Somehow, while both of my children are gifted at the art of removing cash from my wallet, neither has developed the fine motor skills necessary to return bills to their proper place. Once stuffed into their pockets, crisp new tens and twenties close in upon themselves protectively, taking on the shape and texture of the subterranean larvae of an extinct species of moth. Paleontologists have been known to spend inordinate amounts of time dissecting crumpled bank notes.

So have mothers of teens.

“Um-- about that…” Snooze rattles off a list of expenses that includes his lunch of Pop-Tarts and Diet Coke the day before, a grievously belated Christmas gift for a friend, and a pint of gas for the car.

“Oh.” I sigh, checking the pasta. “So it’s gone?” He nods. I sigh again. “Then I guess you need to ask your dad.”

“Ask me what?” Sparky enters the kitchen, pulls open the freezer, and pops a bag of broccoli into the microwave. Reaching for the bread basket on the top of the fridge, he begins slicing a fresh loaf for dinner. “Shriek?” he calls, “Come set the table.”

“Snooze needs some cash,” I tell him, draining the pasta and folding it into the sauce.

“Well? You have a job, Son, what’s wrong with your debit card? Shriek? Come set the table, now!”

“I put my check into savings,” Snooze explains. “because if I put it into my debit account, I just end up spending all my money.”

Sparky rolls his eyes. “But if you put it all in savings, you end up spending all my money.”

“Right.” Snooze’s eyes can be just as sparkly as his father’s. “See how much better that works out? I’m saving a fortune!”

You gotta hand it to him. His SAT math wasn’t bad either.

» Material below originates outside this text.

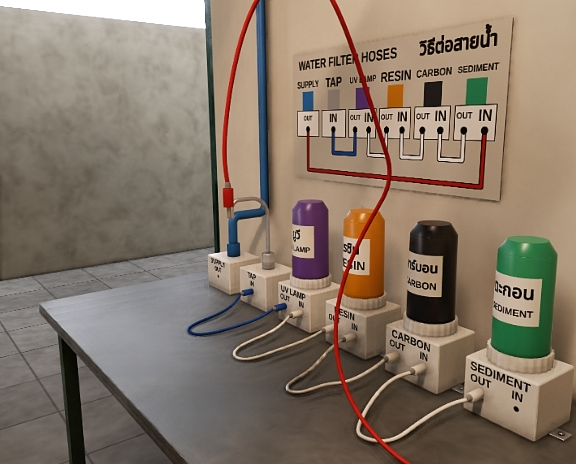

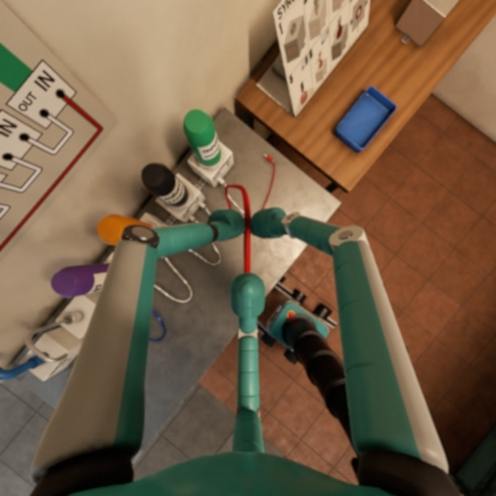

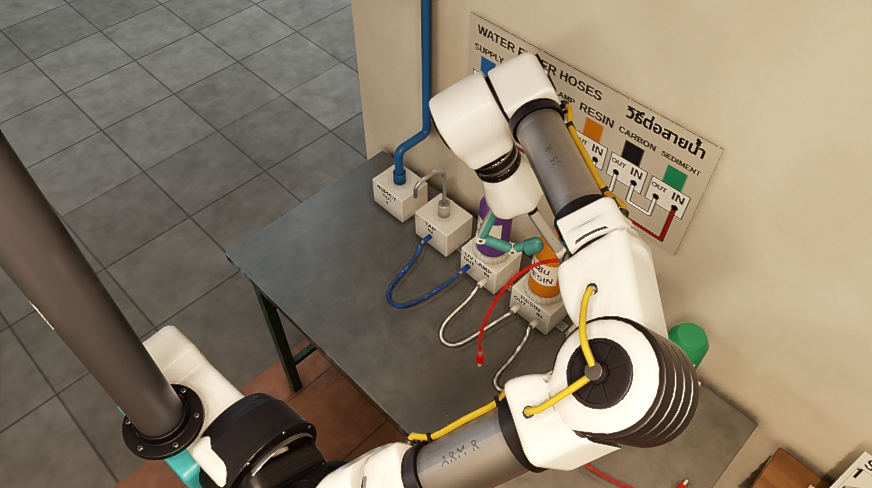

Sparky carries the basket to the table, sidestepping our daughter as she saunters into the room, tossing silverware in the general direction of the table. He reaches for his wallet with a sigh. He peels off a few bills and hands them to our son. The microwave dings, heralding the readiness of the vegetable, and I ladle the pasta onto plates, grating fresh parmesano reggiano over each steaming serving.

“Thanks, Dad. Oh- Mom?” I look up at my son who is twirling a set of car keys around his index finger. “None for me, thanks. I’ve gotta run-- I’m meeting the guys for pizza. I’m really hungry for Italian food.”

Sparky and I stood slack-jawed, staring at our plates as the door swung shut.

“What does he think this is?” my husband asks.

I shrug. Maybe someday there will be a standardized test on international cuisine.

5 comments:

Kalynne Pudner said...

The Fundamental Economic Law for Teenagers: "The faster I spend it, the sooner I can ask for more."

Texasholly said...

Love it.

Also filing it away for future reference along with Kalynne's comment!

Judy Merrill Larsen said...

Can I come over for dinner? Please?

MargyWrites said...

Thanks for the pointer, Kalynne- and for the rest of you, here is the equation:
spend fast = ask soon.
I'm not much at math but I'll remember that. (I'll probably remember it every day!)

Thanks, HRH. You're right-- Kalynne can Erma with the best of them.

And Judy- we've talked about this before. Get over here. Now. I will feed you.

Barb McKone said...

My kids are also confused by the word "borrow," just like they are confused by the word "yell." "Quit yelling at me," they often say when I'm simply making a point, in a calm and even tone, that they don't want to hear. It's actually sort of funny. I explain that just because my comment doesn't make them feel good doesn't mean I'm yelling, that yelling has a volume component. I've started getting my cash in tens and fives instead of twenties so I know I can enforce their taking less from the wallet... I'm still tapped out much of the time... and I want to come over with Judy!!